This paper is available for the academic year 2024-25.
This paper combines a focus on particular key texts from the eighteenth and nineteenth centuries, with a broad chronological scope and thematic focus. The concept of Revolution will be interpreted with reference to the socio-political transformations of 1789, 1848 and 1870-81 respectively, but also, more generally, to innovations in the figure and role of the writer, to literature of revolt and reform, and to new stylistic and aesthetic models. Students will, obviously, have encountered an eighteenth-century and a nineteenth-century text on Fr1. No other experience is essential, but, in common with the convenors of other papers, we encourage students to read primary and secondary texts over the summer prior to taking the paper. On completion of the course, students will have been able to develop their skills in critical reading and commentary, essay-writing; their understanding of some major texts of the period; and will have been given opportunities to consider these in a range of historical and critical contexts.
Eighteenth Century
- Prévost, Manon Lescaut
- Diderot, Le supplément au voyage de Bougainville, Le neveu de Rameau
- Voltaire, Contes (Zadig, Candide, L'Ingénu, Micromégas)
- Beaumarchais, Le Barbier de Séville, Le Mariage de Figaro, La Mère coupable
Nineteenth Century
- Mme de Duras, Ourika
- Gustave Flaubert, L'Education sentimentale
- Charles Baudelaire: Les Fleurs du mal; Le spleen de Paris
- Emile Zola, La Débâcle
In most cases, students can use any modern paperback edition (GF or Folio, for instance). In the case of Mme de Duras’s Ourika, we recommend the Folioplus Classiques edition (ed. Virginie Belzgaou). ISBN 9782070424337
- Burgwinkle, Hammond and Wilson (eds), The Cambridge History of French Literature (Cambridge: Cambridge University Press, 2011)
- Denis Hollier (ed.), A New History of French Literature (Harvard University Press, 1989)
- Kay, Cave and Bowie (eds), A Short History of French Literature (Oxford University Press, 2003/2006)
- Alison Finch, French Literature: A Cultural History (Polity, 2010).
Full reading list
For the 18th century, see here.
For the 19th century, see here.
Students will alternate between supervisions on the eighteenth-century and nineteenth-century French literature and will, in normal circumstances, have had 4 supervisions on each by the beginning of Easter Term. They will probably, but not necessarily, have a supervisor for each century. Students will normally have one lecture on each century per week.
Please see the lecture schedule here.
For the Fr.5 Moodle site, please see here.
The paper will be examined by final examination or by Long Essay.

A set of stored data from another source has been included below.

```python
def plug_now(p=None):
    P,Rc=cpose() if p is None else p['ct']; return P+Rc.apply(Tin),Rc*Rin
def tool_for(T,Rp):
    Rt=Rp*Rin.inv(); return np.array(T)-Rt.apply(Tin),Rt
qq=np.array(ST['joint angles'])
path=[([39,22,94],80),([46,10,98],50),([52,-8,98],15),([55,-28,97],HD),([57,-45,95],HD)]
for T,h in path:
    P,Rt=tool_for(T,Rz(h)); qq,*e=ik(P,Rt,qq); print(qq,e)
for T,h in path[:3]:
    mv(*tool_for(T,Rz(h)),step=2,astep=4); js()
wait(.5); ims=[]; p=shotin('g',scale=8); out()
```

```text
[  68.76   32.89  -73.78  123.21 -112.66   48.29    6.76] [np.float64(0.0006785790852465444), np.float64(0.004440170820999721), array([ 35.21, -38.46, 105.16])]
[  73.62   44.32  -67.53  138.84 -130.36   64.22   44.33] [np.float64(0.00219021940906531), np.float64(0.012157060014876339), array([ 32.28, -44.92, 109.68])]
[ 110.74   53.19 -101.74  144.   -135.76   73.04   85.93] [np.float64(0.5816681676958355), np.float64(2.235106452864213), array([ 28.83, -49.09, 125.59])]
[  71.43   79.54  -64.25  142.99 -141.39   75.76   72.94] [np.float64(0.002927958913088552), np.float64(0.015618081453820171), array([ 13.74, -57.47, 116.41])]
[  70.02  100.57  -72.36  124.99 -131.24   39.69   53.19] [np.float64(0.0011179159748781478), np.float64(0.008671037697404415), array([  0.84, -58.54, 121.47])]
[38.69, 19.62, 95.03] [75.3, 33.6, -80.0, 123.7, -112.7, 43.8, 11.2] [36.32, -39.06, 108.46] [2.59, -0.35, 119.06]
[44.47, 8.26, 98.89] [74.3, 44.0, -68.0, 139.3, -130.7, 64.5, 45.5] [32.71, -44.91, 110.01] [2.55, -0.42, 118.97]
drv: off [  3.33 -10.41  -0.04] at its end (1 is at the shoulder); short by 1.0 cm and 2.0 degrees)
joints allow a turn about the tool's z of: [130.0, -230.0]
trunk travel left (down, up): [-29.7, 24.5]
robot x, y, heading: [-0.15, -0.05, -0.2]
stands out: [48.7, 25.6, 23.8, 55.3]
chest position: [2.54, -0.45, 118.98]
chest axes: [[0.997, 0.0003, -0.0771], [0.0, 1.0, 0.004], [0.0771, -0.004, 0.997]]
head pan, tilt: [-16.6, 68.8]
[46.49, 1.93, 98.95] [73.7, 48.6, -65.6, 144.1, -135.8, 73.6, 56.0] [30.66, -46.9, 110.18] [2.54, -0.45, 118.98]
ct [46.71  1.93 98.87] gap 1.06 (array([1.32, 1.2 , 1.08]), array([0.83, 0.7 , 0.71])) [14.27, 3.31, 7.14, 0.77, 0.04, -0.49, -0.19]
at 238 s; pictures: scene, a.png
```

Section A of the exam paper will offer general questions which students will answer with reference to a range of material from within one century; section B questions deal with individual texts/topics; and section C with commentary passages. Students answering on the eighteenth century for section A would answer on the nineteenth for section B, and vice versa. Students should not do a Section C commentary on an author they have analysed at length in Sections A or B. In all, students will answer three questions, one from each section.
Content warning
As with much literature, these 18th- and 19th-century texts represent a wide range of issues, scenes and experiences which you may find distressing. Examples of these include racism and slavery (Duras), sexual violence (Beaumarchais, Baudelaire and Zola), child abuse (Diderot), deportation (Prévost), and violence and death in war (Zola).